Does the email message or attachment have continuing or permanent value? (i.e., such as those messages that document administrative decision-making or committee, faculty, and campus activities)? If yes, keep and maintain according to your records retention schedule, if one exists for your office. If no, delete and purge once its value ends (purpose has been concluded).

Messages with continuing value, such as those that document administrative decision-making, and committee, faculty, and campus activities, should be retained in paper or electronic copy until no longer administratively useful, and then deleted or transferred to the University Archives according to your office's records retention schedule if one exists. Electronic copies can be deleted if paper copies are maintained. Examples of messages that may have continuing value are those which

  • Approve or authorize actions or expenditures;
  • Are formal communications between staff, such as correspondence or memoranda relating to official business;
  • Signify a policy change or development;
  • Create a precedent, such as messages issuing instructions or advice; guidelines; recommendations; or policies;
  • Relate to the substantive business of the work unit or University;
  • Involve negotiations on behalf of the University;
  • Have value for other people or the work unit as a whole.
  • Faculty correspondence, research data, and external scholarly communications, which are not of an administrative nature,
  • Messages whose loss would pose a significant fiscal, legal, or administrative risk to the university if they could not be accessed or read should be kept.

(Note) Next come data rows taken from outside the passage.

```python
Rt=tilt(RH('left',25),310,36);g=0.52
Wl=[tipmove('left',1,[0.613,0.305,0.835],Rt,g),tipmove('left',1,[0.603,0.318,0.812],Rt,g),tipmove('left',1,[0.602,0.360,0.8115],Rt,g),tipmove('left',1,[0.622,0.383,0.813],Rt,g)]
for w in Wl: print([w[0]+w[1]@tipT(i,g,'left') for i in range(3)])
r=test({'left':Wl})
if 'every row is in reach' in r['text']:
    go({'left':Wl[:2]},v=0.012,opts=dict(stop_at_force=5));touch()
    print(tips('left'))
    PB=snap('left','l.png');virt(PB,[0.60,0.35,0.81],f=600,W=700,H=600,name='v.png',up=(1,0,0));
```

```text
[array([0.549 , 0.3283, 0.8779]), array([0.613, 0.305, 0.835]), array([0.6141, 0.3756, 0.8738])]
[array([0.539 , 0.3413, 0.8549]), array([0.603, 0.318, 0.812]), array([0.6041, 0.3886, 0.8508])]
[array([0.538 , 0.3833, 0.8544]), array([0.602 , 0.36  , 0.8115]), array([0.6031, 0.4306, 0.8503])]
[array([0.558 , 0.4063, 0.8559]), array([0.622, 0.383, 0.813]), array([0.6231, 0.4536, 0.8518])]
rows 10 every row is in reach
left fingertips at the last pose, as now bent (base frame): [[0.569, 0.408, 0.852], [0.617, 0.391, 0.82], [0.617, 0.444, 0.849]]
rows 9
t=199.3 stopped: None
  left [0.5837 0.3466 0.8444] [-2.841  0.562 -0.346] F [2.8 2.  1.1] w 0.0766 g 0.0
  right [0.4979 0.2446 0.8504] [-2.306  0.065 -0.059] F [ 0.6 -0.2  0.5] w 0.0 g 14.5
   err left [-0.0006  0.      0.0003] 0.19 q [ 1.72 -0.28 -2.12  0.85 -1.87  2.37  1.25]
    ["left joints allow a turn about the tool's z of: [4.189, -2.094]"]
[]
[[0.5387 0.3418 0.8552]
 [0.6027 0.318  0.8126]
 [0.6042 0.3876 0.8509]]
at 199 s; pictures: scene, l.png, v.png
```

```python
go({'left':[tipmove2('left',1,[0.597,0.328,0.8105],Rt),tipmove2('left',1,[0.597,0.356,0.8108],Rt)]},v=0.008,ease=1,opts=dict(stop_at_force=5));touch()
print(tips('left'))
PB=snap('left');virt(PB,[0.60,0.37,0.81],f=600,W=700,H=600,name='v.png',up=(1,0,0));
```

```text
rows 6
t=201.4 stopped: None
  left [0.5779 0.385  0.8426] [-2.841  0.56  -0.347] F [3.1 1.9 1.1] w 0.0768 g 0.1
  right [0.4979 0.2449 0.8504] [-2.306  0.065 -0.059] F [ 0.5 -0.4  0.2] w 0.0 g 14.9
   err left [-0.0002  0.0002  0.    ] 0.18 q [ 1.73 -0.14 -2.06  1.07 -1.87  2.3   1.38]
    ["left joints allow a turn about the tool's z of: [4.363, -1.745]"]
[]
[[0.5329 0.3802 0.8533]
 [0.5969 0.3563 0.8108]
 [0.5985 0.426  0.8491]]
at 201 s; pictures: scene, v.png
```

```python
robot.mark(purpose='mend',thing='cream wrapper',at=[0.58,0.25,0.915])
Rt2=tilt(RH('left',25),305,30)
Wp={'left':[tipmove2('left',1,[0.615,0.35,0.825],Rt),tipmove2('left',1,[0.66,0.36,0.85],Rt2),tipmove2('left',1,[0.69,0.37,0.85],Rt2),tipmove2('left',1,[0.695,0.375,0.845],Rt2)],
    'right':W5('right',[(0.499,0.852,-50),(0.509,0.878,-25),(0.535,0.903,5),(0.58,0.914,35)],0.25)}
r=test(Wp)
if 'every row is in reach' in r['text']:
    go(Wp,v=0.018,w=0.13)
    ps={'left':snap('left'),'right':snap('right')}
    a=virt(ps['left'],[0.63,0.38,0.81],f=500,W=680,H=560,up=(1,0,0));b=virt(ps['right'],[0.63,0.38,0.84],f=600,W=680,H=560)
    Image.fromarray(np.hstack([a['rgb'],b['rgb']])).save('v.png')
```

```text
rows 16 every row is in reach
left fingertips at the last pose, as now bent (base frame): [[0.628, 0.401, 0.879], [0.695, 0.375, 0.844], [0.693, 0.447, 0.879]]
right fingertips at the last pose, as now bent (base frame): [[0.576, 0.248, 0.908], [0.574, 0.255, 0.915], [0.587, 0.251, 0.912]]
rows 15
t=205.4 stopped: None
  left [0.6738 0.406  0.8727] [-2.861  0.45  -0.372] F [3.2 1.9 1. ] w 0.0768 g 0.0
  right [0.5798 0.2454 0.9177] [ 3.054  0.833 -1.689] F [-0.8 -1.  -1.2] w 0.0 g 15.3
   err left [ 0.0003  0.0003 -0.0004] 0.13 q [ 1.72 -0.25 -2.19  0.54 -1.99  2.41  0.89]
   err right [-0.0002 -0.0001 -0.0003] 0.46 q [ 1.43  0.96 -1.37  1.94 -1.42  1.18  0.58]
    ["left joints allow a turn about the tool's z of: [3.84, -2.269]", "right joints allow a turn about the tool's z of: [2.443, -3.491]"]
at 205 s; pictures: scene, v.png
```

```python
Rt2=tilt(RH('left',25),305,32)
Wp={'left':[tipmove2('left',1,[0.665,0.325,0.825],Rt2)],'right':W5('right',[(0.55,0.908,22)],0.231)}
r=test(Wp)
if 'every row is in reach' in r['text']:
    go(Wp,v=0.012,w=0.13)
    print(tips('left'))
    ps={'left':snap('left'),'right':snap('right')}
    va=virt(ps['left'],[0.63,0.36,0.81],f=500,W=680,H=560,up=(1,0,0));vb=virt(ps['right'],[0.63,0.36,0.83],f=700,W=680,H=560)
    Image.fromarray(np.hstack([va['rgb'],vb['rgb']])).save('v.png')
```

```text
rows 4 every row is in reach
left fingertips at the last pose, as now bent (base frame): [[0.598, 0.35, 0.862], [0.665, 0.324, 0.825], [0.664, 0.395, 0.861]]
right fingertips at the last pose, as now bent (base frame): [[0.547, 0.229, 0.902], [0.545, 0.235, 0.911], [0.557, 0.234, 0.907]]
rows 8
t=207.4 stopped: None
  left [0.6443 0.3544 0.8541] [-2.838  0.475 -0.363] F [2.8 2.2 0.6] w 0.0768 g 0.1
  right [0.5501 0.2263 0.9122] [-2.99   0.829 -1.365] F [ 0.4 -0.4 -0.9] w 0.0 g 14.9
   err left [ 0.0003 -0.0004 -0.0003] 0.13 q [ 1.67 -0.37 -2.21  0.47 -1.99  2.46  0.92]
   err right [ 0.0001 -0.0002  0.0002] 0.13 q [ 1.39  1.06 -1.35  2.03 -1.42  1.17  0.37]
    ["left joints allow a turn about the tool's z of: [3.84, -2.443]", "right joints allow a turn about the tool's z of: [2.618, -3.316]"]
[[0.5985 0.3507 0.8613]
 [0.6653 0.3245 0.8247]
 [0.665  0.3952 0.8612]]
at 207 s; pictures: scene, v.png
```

A variety of questions can help you in making a decision regarding what to keep, such as:

Who else received this message? If there are multiple recipients, are you the primary keeper of this document? The primary keeper is responsible for maintaining the record copy of a document for as long as the retention schedule states, or the length of its continuing value. Other recipients of this document should delete when it is no longer useful to them or the task is completed. Example: You are the chair of a committee and receive meeting minutes from a committee member; as the chair retention of the document would be your responsibility until transferred to the Archives or the items are deleted. Committee members should not keep minutes or documents beyond the term of the committee.

Is the email or attachment a work in progress (such as a draft)? If yes, do you need all versions? Retention of drafts can depend on whether you are the creator or recipient and on the type of document. As a general rule keep drafts only if they are needed to document the process, such as evidence when negotiating an agreement. In most cases, the final version is sufficient for long-term retention.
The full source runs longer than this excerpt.